ETA: After reading the other responses, this is pretty tame. Some of these responses are absolutely batshit
This post was edited on 3/5/20 at 1:55 pm
Posted on 3/5/20 at 1:48 pm to TIGERBAIT84
Should have baptized them at birth. The kids would never know the difference and you wouldn't be having this awkward problem now.
TLDR, time travel.
TLDR, time travel.
Posted on 3/5/20 at 1:49 pm to shel311
quote:
Also not sure why you thought you offended the other poster, so...
Then I'm not sure how our post's needed your input, so....
Posted on 3/5/20 at 1:50 pm to WillFerrellisking
quote:Or you could just try your hardest not to be a twat...that's a pretty decent standard and/or guide to live your life by.
And this is what’s wrong with people these days, no God/Religion in their lives leads to no guidance or standard to live by. If you are Catholic then raise your children to be Catholic and follow that religion.
Plenty of people with religion are still twats, so what's that tell you?
This post was edited on 3/5/20 at 1:51 pm
Posted on 3/5/20 at 1:50 pm to LSUfanNkaty
quote:Message boards, ya know.
Then I'm not sure how our post's needed your input, so....
Posted on 3/5/20 at 1:50 pm to TIGERBAIT84
Thank God you has the best interest for your children before she leaves. There isn't any selfishness to it. Do it.
Posted on 3/5/20 at 1:51 pm to TIGERBAIT84
quote:
She called me this morning asking if we would consider baptizing our children before she dies.
If that's really what she asked (consideration), then you've done that and can give an answer of no.
If that's not good enough for her, there's no reason to abandon the philosophy you've employed in your family just because she's selfishly utilizing her situation as leverage.
Conceding and doing a 180 forcing your kids to begin that process is a move they won't appreciate at all now or in the future. Particularly if you've laid out the philosophy to them directly, you'd just be confusing them. Hopefully they wouldn't hold it against you in the future, because unlike gma you'll have to live with them for a while.
This post was edited on 3/5/20 at 2:01 pm
Posted on 3/5/20 at 1:51 pm to TIGERBAIT84
My grandparents had brother/me baptized without my parents knowledge.
At least your grandma isn’t doing that.
At least your grandma isn’t doing that.
Posted on 3/5/20 at 1:51 pm to TIGERBAIT84
While I would respect her because she is old and on her death bed, it would bother me. You and your wife made a decision about your kids and your dying grandmother (the kids great grandmother) wants YOU to do what she think is best for them.

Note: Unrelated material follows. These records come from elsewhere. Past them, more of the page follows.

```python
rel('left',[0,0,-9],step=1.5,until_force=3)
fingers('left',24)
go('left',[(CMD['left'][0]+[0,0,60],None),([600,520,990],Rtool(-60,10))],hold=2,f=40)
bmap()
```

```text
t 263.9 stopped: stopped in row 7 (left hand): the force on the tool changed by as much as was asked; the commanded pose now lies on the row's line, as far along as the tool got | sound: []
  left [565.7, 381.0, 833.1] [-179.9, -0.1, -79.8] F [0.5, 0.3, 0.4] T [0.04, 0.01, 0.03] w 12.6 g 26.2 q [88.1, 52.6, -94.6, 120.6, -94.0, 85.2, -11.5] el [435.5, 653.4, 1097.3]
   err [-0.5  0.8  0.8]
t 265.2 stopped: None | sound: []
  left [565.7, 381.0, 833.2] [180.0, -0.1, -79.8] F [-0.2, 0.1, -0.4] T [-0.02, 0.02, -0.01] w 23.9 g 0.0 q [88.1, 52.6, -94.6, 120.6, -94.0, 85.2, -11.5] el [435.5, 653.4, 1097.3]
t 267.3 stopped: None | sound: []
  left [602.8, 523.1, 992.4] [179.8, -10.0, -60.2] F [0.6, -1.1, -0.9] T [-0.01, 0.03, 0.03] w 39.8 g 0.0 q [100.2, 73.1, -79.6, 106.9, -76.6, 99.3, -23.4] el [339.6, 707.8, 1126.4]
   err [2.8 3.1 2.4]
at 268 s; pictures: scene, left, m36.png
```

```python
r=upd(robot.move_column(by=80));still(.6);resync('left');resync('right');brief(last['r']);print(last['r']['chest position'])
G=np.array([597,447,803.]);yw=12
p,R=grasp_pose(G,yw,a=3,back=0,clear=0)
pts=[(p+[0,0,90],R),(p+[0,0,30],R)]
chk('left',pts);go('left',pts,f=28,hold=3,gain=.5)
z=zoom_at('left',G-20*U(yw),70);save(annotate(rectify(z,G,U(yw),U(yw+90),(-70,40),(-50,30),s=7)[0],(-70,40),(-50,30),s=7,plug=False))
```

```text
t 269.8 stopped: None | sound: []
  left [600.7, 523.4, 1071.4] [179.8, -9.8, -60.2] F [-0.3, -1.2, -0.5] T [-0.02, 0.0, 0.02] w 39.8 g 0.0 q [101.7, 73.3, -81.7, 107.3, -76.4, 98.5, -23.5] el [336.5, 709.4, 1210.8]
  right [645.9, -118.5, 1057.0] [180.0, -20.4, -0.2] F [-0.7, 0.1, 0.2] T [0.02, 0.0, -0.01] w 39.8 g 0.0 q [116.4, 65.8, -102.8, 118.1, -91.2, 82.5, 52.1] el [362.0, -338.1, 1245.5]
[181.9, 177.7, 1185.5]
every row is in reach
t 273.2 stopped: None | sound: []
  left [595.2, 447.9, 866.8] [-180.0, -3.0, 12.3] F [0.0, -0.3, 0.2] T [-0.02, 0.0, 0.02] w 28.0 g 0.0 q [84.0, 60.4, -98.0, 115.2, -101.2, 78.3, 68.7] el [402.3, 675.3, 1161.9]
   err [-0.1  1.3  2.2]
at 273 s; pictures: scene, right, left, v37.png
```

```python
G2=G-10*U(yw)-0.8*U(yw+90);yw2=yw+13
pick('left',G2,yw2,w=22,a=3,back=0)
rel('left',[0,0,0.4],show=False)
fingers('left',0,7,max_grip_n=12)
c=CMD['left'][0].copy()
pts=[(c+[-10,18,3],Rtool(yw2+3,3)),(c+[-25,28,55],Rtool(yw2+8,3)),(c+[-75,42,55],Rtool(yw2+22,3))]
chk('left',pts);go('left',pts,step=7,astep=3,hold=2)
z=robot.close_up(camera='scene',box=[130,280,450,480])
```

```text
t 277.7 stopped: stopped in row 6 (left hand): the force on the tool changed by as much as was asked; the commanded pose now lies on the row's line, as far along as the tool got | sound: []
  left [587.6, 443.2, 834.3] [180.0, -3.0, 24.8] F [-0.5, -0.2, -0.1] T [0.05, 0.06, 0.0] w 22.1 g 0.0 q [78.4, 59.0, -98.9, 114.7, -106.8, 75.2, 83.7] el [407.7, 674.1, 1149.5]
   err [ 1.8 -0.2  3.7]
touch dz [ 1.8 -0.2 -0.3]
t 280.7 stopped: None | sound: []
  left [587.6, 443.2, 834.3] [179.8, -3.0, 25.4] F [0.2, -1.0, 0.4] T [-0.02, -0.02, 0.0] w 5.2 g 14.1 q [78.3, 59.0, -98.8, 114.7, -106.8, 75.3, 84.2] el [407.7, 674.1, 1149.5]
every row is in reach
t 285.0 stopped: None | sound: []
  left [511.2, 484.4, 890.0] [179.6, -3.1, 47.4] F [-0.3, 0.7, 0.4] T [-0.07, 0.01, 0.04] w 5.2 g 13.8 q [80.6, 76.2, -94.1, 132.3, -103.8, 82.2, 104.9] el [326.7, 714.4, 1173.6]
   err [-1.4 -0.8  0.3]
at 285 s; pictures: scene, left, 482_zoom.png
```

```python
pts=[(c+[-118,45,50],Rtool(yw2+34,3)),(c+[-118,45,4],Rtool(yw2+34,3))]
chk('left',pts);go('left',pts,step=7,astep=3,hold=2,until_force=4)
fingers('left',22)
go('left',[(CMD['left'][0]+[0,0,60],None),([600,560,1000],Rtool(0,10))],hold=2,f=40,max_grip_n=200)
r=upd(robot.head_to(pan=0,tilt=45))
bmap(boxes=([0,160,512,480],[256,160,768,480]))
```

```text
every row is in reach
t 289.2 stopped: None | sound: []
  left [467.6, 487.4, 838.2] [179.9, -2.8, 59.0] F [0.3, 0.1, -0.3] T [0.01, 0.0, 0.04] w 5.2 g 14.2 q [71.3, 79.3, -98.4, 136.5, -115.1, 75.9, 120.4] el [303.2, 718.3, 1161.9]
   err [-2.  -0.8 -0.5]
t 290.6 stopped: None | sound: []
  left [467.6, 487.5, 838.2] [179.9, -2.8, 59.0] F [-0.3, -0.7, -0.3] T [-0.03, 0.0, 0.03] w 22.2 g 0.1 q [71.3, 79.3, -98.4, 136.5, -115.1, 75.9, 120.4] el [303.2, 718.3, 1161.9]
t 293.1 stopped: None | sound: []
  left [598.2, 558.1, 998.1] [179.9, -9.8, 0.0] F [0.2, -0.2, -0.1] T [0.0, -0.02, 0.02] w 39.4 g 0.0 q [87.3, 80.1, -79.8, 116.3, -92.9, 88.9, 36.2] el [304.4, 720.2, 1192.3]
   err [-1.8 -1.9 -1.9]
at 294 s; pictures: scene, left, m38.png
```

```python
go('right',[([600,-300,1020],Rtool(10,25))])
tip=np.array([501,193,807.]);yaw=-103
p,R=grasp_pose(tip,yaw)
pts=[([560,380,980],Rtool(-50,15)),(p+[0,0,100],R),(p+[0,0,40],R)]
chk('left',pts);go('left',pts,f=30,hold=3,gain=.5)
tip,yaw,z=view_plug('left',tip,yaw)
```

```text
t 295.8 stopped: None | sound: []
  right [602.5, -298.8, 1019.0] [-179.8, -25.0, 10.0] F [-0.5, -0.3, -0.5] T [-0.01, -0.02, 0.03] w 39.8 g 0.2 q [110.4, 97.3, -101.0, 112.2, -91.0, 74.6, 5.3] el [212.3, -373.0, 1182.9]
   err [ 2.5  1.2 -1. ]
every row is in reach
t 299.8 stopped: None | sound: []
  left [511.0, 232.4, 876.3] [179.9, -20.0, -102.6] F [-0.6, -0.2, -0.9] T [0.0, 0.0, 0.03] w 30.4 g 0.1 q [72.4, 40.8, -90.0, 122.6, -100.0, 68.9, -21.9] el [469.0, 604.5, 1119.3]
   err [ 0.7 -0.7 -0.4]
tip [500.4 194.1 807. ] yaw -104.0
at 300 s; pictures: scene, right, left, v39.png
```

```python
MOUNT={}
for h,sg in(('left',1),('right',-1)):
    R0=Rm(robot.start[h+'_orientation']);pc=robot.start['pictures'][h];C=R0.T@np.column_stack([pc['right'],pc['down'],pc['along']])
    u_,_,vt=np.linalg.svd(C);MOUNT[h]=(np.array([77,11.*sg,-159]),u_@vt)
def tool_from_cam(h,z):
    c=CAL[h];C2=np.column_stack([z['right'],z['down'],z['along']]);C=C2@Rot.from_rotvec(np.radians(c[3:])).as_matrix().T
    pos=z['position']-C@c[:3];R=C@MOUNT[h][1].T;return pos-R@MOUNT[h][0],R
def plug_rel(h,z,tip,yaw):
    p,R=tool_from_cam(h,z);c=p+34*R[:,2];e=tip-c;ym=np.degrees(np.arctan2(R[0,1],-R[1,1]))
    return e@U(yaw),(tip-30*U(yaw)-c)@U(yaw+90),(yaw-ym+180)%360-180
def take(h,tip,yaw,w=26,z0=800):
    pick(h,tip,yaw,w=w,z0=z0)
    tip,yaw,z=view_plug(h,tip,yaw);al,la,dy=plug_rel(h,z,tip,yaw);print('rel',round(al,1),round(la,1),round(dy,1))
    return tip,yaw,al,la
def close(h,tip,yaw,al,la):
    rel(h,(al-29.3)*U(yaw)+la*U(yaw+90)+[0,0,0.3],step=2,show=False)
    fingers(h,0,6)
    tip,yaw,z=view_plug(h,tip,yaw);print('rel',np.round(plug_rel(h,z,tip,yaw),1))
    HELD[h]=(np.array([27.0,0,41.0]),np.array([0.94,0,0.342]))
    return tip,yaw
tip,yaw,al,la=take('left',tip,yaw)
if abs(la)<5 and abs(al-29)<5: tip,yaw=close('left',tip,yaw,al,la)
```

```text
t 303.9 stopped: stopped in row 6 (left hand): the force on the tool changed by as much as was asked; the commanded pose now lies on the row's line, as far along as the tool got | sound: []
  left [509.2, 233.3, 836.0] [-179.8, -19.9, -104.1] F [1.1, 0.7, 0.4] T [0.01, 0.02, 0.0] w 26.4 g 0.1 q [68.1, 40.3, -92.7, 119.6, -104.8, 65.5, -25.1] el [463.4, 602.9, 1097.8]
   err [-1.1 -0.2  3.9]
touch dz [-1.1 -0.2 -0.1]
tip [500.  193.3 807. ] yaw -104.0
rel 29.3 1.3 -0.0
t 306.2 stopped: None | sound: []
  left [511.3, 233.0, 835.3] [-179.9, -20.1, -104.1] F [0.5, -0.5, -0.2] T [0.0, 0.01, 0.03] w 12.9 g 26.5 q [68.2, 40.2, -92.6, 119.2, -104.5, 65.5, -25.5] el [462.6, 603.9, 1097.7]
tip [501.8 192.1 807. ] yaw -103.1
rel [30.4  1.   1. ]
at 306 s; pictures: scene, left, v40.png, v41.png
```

Would she find out if you told her yall did it but didn't really do it?
In order to get them baptized Catholic don't you have to go through classes and other stuff before doing it? I know if an adult decides to become Catholic they have to go through stuff... But that seems like an odd thing for a great grandmother to want from her great grandkids.
Would she find out if you told her yall did it but didn't really do it?
In order to get them baptized Catholic don't you have to go through classes and other stuff before doing it? I know if an adult decides to become Catholic they have to go through stuff... But that seems like an odd thing for a great grandmother to want from her great grandkids.